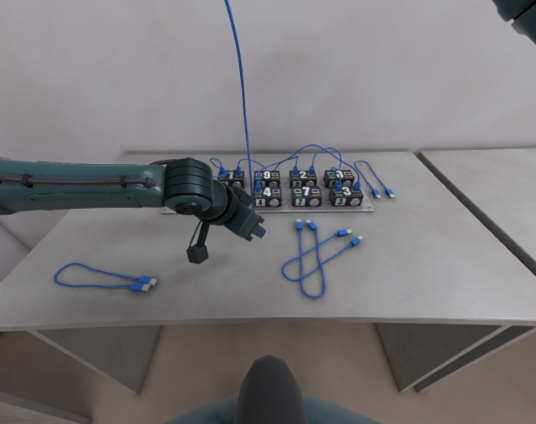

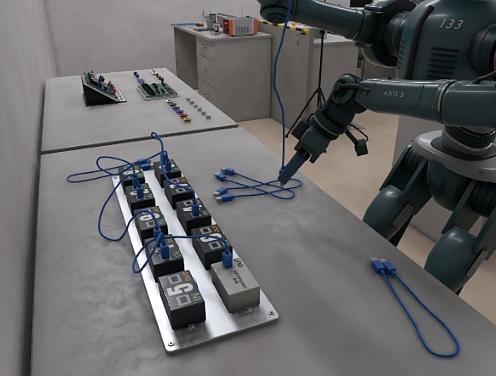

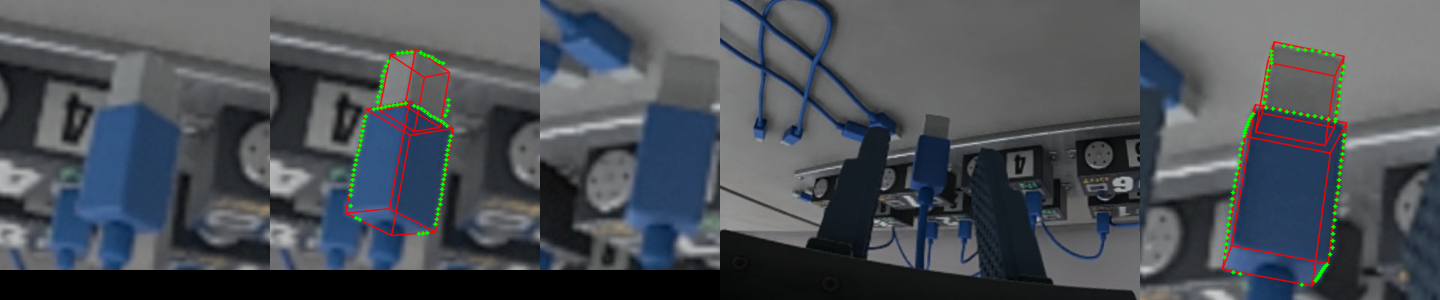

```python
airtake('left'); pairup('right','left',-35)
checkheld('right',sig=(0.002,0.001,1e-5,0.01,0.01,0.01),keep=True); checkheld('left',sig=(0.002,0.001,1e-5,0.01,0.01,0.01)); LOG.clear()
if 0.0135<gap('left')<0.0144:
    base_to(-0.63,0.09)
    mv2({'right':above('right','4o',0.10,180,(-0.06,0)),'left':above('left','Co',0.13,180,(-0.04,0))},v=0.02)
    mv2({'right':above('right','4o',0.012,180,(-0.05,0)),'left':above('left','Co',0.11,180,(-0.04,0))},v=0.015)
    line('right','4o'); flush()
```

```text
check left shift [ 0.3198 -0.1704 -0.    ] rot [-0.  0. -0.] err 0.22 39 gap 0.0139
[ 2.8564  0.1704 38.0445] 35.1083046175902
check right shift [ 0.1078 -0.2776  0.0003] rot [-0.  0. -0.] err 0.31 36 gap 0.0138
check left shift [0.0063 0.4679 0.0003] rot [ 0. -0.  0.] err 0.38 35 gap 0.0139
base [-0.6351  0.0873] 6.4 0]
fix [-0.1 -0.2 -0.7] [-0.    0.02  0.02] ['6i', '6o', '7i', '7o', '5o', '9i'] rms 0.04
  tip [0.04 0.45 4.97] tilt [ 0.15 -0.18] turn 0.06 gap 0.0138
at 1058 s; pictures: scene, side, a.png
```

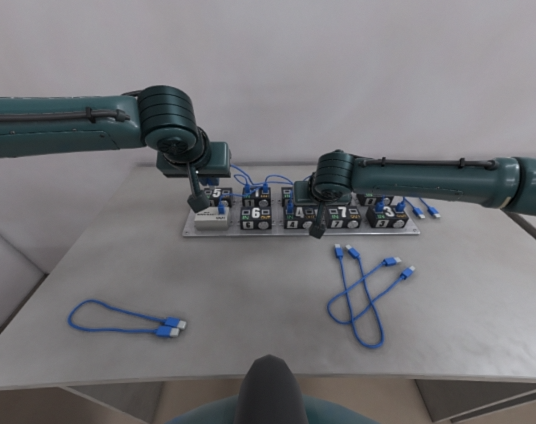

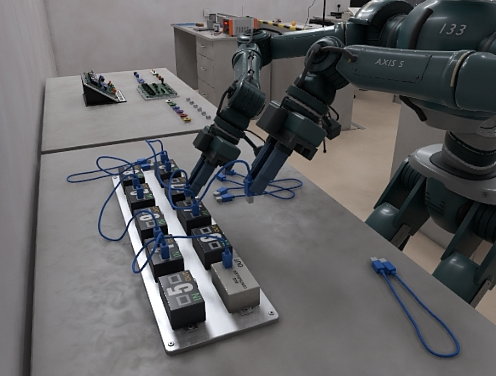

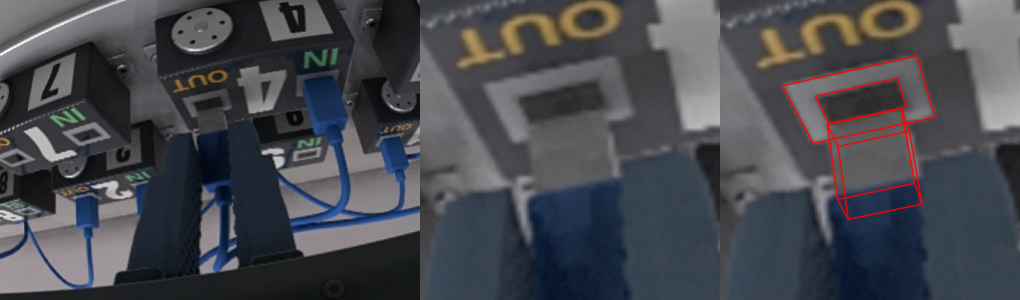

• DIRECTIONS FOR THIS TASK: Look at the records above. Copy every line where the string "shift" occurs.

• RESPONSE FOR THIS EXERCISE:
check left shift [ 0.3198 -0.1704 -0.    ] rot [-0.  0. -0.] err 0.22 39 gap 0.0139
check right shift [ 0.1078 -0.2776  0.0003] rot [-0.  0. -0.] err 0.31 36 gap 0.0138
check left shift [0.0063 0.4679 0.0003] rot [ 0. -0.  0.] err 0.38 35 gap 0.0139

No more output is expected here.